For players who love scripted gameplay. If going with the flow isn't your thing and you'd rather map out your stories and character arcs ahead of time, Challenge Tracker becomes your personal in-game script. Jot down key events, plot twists, and character goals – and it's all right there in front of you at all times. Hit a story beat – check it off.
For rotation play, it's an absolute dream. Create a separate file for each household in your rotation: every family gets their own goals, their own story, their own progress. When you switch to a family, just open their "challenge" and you can see right away where the story left off, what's already been done, and what's still ahead. Nothing needs to be kept in your head or dug up from some outside notes. And worth mentioning: progress for multiple challenges runs in parallel – switching between them resets nothing.
That said, creating a file just for yourself is a completely valid move. It doesn't have to be published to the gallery – you can keep it strictly for your own game or share it directly with friends. A file only goes to the gallery separately, and only if you choose to put it there.
Challenge Creator: how to build your own challenge
Challenge Tracker files are made through a standalone online tool called Challenge Creator. No technical know-how required: there's a built-in tutorial that walks you through every feature.
The interface is intuitive: you can add a cover image, a description, break goals down into levels and categories, specify required packs – all within a comfortable editor.
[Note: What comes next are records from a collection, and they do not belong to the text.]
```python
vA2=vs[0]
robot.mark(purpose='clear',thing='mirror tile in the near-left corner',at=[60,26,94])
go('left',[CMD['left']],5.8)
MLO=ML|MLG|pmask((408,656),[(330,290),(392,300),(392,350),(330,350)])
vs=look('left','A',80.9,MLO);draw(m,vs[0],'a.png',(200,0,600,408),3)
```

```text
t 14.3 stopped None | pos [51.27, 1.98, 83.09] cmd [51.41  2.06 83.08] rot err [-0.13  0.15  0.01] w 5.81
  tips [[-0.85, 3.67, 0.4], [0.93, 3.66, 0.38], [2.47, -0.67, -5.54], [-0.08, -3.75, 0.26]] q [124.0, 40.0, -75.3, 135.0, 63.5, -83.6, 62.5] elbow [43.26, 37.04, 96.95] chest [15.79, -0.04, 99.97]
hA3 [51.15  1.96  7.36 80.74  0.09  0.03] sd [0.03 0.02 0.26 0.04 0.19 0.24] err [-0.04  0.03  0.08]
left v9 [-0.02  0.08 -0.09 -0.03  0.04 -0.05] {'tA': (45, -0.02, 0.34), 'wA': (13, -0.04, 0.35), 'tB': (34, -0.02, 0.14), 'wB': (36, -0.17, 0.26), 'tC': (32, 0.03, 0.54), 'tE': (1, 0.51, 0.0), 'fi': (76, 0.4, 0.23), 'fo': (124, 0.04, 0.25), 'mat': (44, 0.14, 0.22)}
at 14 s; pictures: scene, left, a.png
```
When you're done, downloading the file is a single click.
This is especially handy for challenge creators. Before, you had to write your rules somewhere external – in a post, in a Google Doc – and hope that readers would track it all down and not get lost. Now you can put everything together inside Challenge Creator: polished, well-structured, with images and sections. Then just hand people one file that they drop into their Mods folder and open right inside the game.
If you want to share your challenge with a wider audience, upload it to the gallery. There's a Submit Challenge button in the top right corner for exactly that.
The challenge gallery
The gallery is a catalog of community-made challenges that you can download and install into your game right away. It currently has around 200 files and the collection keeps on growing.
Navigation is straightforward: challenges can be sorted by number of likes, downloads, or with the newest entries first. There are filters by language and by pack – really handy if you're looking for something built around a specific expansion or want to steer clear of challenges you're missing content for. You can even find niche picks, like challenges built around specific occults.
One thing worth noting: popular challenges in the gallery often show up in multiple versions. This usually happens because the files are uploaded not by the original challenge authors themselves, but by community members – fans who wanted to bring a favorite challenge to other mod users. Which leads to another neat detail: well-known challenges in the gallery will often have versions in different languages. The Very Veggie Challenge, for instance – one of the most popular in the gallery – is available in the original English as well as Spanish and French translations. So even if you don't play in English, the odds of finding a familiar challenge in your own language are pretty solid.